While half the country is already deep into its schedule, the Big Ten officially kicks off its conference slate this weekend.
In the fourth installment of a five-part preview series looking at the Power 5 conferences, theScore examines seven questions heading into Big Ten action.
Can Ohio State be stopped?
Not by anyone in the Big Ten. The class of the conference will once again be borderline unstoppable on both sides of the ball. Most teams would be crippled after losing JK Dobbins, Chase Young, Jeffrey Okudah, and Damon Arnette, but head coach Ryan Day just reloaded with another top recruiting class.
There's talent all over the field, but the main attraction in Columbus is once again Justin Fields. The Ohio State quarterback is coming off a season with an insane 41 touchdown passes versus just three interceptions. He has plenty of ground to make up, but don't be shocked if Fields is one of the last players standing for the Heisman Trophy.
The schedule is very favorable with Nebraska and Illinois representing the cross-division opponents, and the rivalry game with Michigan returns to the Horseshoe this year. Another Big Ten title and spot in the College Football Playoff seems a near certainty at this point.

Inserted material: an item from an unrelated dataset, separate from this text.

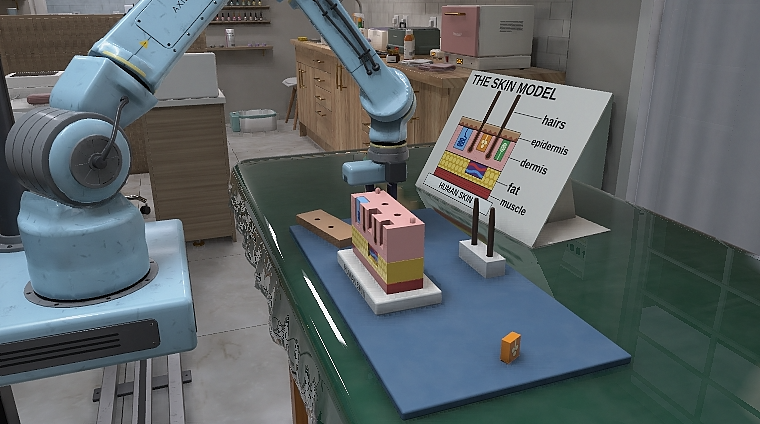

Is Joe Milton the answer for Michigan?
Shea Patterson is gone. Dylan McCaffrey has opted to transfer. Michigan is Joe Milton's team now. The 6-foot-5, 250-pounder gives Jim Harbaugh a presence at quarterback he hasn't seen in the collegiate ranks since he had Andrew Luck at Stanford. While Milton may lack polish, the physical skills are there in spades, and Harbaugh has a track record in getting strong production from his quarterbacks.

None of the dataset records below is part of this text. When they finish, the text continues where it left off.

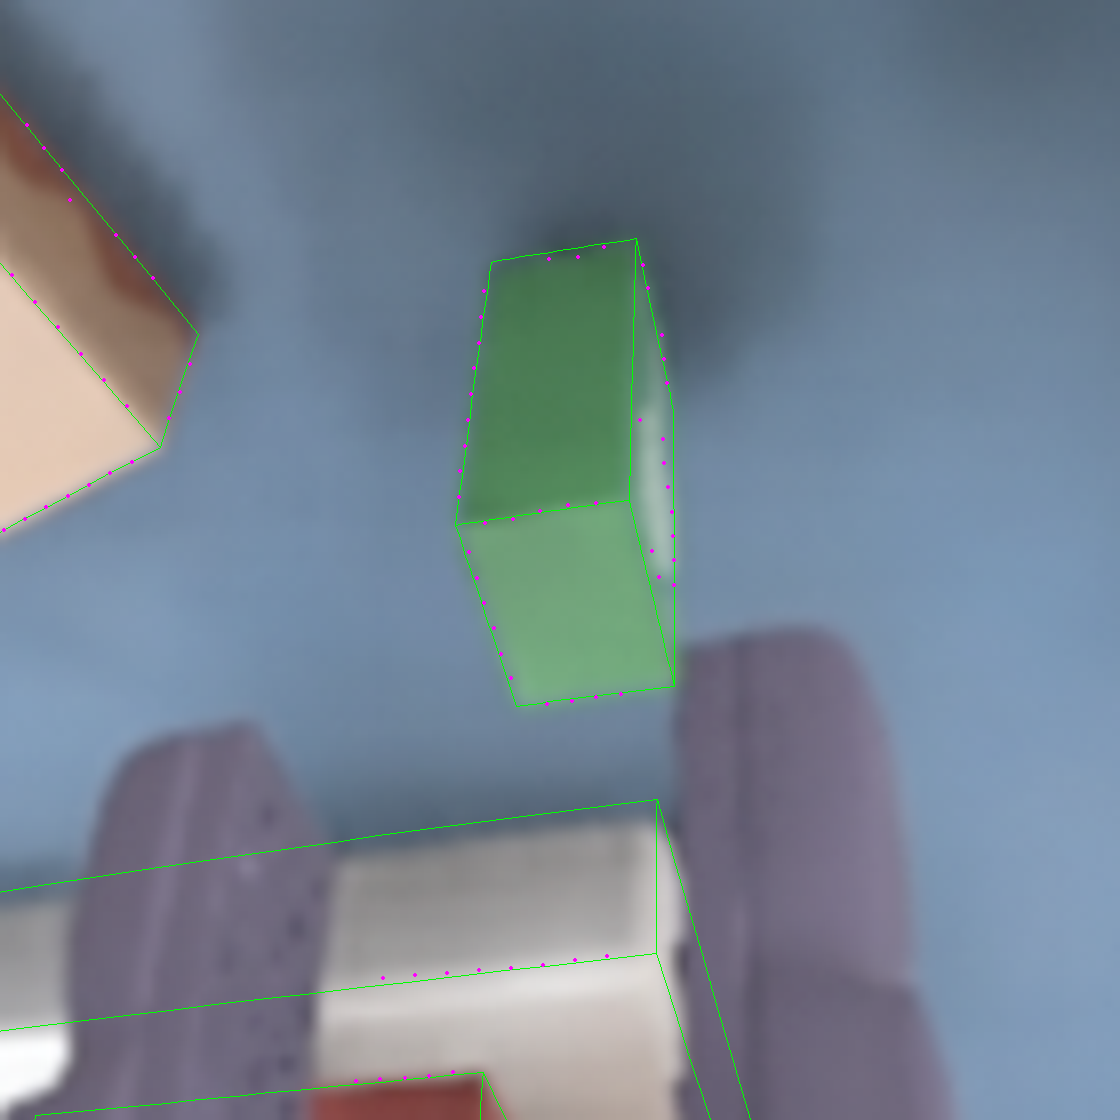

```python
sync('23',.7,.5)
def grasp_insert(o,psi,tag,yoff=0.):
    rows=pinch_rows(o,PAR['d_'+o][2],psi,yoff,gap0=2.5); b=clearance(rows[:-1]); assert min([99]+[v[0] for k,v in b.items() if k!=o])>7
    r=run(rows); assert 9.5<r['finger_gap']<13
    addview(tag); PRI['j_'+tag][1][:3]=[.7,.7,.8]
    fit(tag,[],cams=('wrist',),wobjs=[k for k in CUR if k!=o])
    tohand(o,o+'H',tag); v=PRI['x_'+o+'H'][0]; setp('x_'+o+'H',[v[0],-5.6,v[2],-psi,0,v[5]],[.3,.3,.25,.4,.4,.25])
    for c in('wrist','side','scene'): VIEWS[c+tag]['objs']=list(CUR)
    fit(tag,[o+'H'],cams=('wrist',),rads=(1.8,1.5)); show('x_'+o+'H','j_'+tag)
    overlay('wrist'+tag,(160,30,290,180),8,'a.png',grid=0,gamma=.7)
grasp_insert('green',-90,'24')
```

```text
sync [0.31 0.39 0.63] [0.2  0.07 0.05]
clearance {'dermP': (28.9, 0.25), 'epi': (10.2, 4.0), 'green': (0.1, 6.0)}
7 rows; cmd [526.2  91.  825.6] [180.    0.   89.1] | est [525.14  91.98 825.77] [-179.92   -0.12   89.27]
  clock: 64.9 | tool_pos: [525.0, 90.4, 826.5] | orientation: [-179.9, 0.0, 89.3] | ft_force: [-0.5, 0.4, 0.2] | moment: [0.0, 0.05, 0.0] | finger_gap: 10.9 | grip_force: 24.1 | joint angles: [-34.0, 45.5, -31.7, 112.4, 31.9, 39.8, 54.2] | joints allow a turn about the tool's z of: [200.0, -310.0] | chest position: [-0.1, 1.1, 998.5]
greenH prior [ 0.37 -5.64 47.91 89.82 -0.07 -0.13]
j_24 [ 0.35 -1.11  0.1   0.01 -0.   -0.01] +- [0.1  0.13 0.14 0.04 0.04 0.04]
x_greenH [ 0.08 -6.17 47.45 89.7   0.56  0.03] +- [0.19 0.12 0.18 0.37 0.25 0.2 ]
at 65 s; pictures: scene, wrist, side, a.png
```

The Wolverines have struggled to keep up with Ohio State's explosive offense in recent years, but Milton could provide the spark to keep the rivalry game close. Will it be enough to see Harbaugh get over the hump and challenge for the East title? Probably not.
Can Nebraska show progress under Scott Frost?

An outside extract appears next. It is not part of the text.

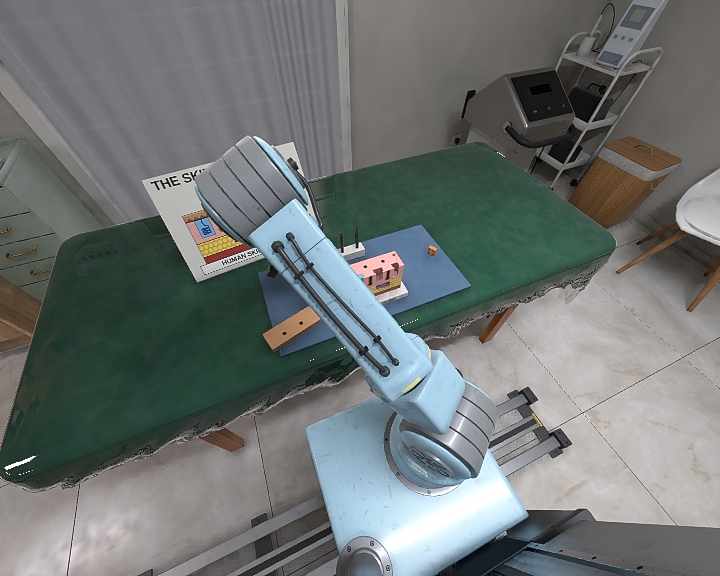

They need to. According to USA Today, Frost ranks 17th among the country's highest-paid head coaches, but the on-field returns have not matched that salary through two years with Nebraska. The former star player has gone 9-15 since returning home; it's time to get past the .500 mark and show the program is headed in the right direction.
The good news for Frost? He has a very experienced roster, led by quarterback Adrian Martinez. Martinez has flashed skills that would see him rank among the top quarterbacks in the Big Ten when healthy. The bad news? The Cornhuskers have the toughest schedule in the division, with crossover games against Ohio State and Penn State.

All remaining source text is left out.